Marriage and/or Relationship Issues, Parent/Teen Conflict Child Centred Therapy - Dutch Language

Marriage and/or Relationship Issues, Parent/Teen Conflict

Entering into a relationship means merging your life with another person, understanding his or her flaws, quirks and beliefs. With marriage rates declining and divorce statistics set at 50%, it is clear that people are increasingly challenged by marriage and relationship issues, and many lack effective ways to address them. So how can we bridge the gap to understanding our partners better and enjoying romantic bliss?

Many factors affect the interpersonal relationship between two partners who are a couple and sometimes it's hard to see the cause of conflict or friction in a relationship. While some people find divorce to be the best or only option, other people speak to counsellors and psychologists  in a bid to try salvage the relationship.

Signs that indicate a need for couples counselling include poor communication in a relationship, affairs, living past one another, inability to resolve marriage of couples' issues, and acting out negative feelings. When divorce seems like the only option, or if a couple is staying together for the kids' sake, that's a sure sign that therapy is needed.

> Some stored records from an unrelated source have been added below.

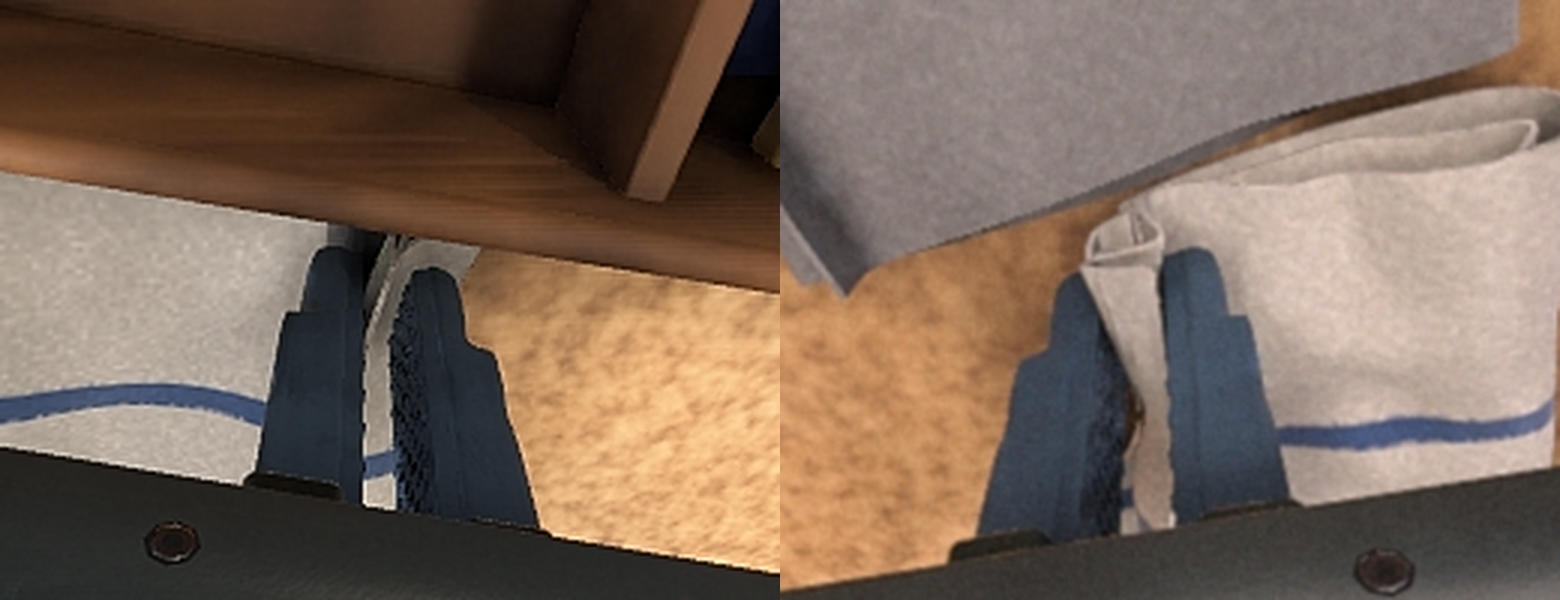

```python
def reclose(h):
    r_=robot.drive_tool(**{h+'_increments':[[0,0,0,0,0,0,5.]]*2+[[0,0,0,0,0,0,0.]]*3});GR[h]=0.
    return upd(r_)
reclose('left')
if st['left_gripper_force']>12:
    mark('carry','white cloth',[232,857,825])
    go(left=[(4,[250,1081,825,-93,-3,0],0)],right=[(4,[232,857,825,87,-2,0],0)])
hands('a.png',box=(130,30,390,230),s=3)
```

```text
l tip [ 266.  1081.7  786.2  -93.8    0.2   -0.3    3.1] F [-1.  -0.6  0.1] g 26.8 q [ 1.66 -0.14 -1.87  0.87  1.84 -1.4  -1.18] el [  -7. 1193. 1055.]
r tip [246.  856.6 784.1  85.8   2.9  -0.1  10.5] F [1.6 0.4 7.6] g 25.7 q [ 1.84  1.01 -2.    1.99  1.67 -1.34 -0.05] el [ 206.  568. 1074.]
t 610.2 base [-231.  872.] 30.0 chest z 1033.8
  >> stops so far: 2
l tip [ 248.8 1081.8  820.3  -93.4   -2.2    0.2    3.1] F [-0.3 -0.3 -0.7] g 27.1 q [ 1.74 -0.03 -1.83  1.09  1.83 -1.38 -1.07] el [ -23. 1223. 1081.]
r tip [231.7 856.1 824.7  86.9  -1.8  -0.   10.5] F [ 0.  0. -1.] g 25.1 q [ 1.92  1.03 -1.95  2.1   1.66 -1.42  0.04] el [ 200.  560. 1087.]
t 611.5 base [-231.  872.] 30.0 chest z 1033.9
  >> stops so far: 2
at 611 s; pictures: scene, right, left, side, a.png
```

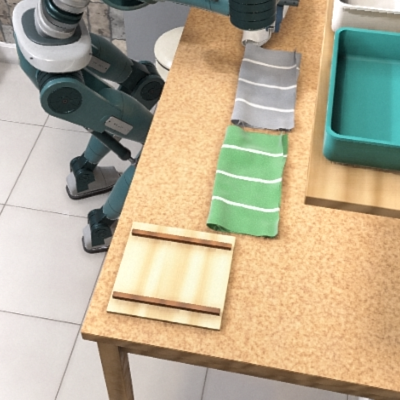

Therapists do not necessarily  believe that all marriages can be salvaged, but counselling can often help even some of the most challenged relationships.  Through talk therapy, the couple will discover again why they fell in love and what they can do to get back to that place in their marriage. They use a range of effective, proven methods to help couples in any situation to restore intimacy and move past the hurt and wounds to a safe and comfortable place.

The concrete tools used by marriage therapists provide guidance in a supportive and encouraging setting and empower clients to restructure their thoughts and emotions. It helps the couple to work with each other, instead of on one another, helping each individual to find the person he or she is at the core level and to build a happy union.

If you are looking for a counsellor or psychologist who works with  couples you may want to search the directory to find a professional whose approach will suit you best.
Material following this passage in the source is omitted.